3 de fevereiro de 2018

Sylvie Courvoisier, Drew Gress & Kenny Wollesen "D’Agala" (Intakt, 2018)


Quando a Tate adquiriu “Maman”, a monumental escultura em forma de aranha de Louise Bourgeois, aproveitou para citar a artista: “[É uma peça] a homenagear a minha mãe, que era a minha melhor amiga. Como a aranha, a minha mãe era uma tecelã. E como as aranhas, era muito esperta, […] útil e protetora.” Mas não será bem a favoniar que tecem as suas teias: o objetivo, como se sabe, é deter e reter presas. Talvez por isso, aqui, se note um completo desamparo em ‘Bourgeois’s Spider’, com Courvoisier a transferir para o piano aqueles arrepiantes efeitos que Mark Snow popularizou em “Ficheiros Secretos”, desde o episódio “Tooms”, da temporada inaugural da série, quando tem em mãos material repugnante – não obstante Albert Roussel lhe ter indicado o caminho a seguir com “Le festin de l'araignée”, em 1912. Normalmente ao violino (num emaranhado de técnicas: pizzicato, col legno, glissando, etc.), a intenção dos compositores é transgredir o domínio do humano – e, na história da música, nessa perspetiva, nada terá mais impacto do que o que se dá aos dois minutos de “Tren ofiarom Hiroszimy”, de Penderecki. 

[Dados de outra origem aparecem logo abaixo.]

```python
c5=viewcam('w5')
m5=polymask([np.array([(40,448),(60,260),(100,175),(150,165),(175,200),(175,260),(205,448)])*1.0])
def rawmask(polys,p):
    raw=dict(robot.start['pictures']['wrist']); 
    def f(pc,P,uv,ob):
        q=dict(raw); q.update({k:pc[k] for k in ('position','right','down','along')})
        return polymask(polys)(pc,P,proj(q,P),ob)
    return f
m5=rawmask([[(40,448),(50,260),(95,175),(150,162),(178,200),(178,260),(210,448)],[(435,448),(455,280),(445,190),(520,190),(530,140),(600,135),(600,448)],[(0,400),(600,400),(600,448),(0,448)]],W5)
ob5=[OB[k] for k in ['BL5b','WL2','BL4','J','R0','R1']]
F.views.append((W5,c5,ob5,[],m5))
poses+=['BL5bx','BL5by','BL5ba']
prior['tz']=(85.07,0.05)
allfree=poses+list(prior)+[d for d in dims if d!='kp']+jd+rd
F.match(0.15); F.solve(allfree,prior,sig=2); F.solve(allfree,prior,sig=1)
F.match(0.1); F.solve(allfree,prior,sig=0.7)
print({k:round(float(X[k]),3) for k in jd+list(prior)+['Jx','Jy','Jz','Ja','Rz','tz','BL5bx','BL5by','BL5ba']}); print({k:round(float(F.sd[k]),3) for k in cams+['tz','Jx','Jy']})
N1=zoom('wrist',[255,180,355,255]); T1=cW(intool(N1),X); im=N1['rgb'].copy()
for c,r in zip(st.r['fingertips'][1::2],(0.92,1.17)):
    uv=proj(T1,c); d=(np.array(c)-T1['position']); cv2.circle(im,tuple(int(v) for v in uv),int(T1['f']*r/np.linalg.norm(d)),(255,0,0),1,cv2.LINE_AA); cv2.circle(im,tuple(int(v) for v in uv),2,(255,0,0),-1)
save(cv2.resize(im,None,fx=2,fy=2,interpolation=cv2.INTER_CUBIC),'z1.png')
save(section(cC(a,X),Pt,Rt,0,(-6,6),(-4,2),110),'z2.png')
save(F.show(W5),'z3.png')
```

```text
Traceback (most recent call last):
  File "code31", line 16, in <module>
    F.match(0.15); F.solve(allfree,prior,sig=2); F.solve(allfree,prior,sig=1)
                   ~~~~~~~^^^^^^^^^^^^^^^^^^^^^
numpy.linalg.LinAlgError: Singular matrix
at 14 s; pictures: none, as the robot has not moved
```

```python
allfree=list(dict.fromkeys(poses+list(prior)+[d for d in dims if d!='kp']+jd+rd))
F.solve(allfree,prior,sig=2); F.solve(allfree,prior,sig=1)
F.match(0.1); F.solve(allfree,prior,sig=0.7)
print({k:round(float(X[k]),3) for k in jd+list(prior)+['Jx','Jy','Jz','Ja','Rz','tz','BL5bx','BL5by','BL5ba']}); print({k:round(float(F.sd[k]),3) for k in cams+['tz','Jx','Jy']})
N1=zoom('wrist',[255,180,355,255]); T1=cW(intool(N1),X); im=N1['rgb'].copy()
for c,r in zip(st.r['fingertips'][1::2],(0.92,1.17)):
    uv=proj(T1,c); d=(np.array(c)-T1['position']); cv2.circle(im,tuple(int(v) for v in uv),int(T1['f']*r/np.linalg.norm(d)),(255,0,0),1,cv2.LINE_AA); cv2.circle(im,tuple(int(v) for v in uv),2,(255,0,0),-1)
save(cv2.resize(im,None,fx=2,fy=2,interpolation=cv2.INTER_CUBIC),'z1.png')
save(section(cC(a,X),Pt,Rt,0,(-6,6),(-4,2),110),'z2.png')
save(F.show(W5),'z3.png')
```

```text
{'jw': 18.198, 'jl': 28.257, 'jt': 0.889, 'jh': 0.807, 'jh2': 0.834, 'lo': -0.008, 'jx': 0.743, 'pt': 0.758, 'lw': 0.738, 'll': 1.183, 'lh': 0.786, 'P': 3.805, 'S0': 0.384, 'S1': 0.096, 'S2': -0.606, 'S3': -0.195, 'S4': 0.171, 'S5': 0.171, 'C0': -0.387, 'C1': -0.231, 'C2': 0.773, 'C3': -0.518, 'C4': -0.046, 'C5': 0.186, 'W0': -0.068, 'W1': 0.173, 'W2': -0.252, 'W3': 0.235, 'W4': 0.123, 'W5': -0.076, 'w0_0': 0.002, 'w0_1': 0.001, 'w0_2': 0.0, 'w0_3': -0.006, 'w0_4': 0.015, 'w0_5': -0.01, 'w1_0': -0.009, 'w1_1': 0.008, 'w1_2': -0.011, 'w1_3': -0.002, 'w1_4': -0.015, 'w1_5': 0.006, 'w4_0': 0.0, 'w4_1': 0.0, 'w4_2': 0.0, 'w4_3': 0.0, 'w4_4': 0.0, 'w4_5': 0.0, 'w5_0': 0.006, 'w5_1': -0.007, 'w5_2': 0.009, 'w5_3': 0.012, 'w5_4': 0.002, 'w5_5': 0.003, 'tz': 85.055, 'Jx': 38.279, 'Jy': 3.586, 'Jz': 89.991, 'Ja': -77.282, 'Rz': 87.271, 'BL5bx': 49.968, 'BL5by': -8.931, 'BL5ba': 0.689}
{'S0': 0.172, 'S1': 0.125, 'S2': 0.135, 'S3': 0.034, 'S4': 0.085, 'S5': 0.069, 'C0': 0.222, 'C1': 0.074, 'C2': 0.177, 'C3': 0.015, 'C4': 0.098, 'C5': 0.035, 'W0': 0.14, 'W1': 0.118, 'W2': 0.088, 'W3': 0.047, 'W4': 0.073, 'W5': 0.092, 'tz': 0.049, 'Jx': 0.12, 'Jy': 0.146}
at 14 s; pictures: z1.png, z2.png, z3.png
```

Também no tema de Courvoisier é algo alienante a maneira em que a pianista passa a percussionista – estamos muito longe da “Tarantella” de Liszt. Do mesmo modo, o disco surge assombrado pela morte – embora póstumas, há dedicatórias a Simone Veil, Geri Allen e John Abercrombie, falecidos em 2017. Acerca de Allen, a “The Village Voice”, Courvoisier disse ter ficado chocada pelo seu desaparecimento: “Ela alterou a visão que tinha da música – e era um modelo, uma inspiração, enquanto mulher e pianista.” Não se espere uma elegia tradicional: enquanto Courvoisier expõe o tema com a mão direita, Kenny Wollesen, em segundo plano, dá à manivela num bizarro instrumento inventado por si – o som aproxima-se ao de uma matraca – e a ideia com que se fica é a de um caixão a ser lentamente descido à terra. Courvoisier continua a desafiar convenções. A diferença é que, agora, aparenta fazer malha, em vez de mantas de retalhos. Tudo é formal, mas igualmente dramático. Como uma teia de aranha.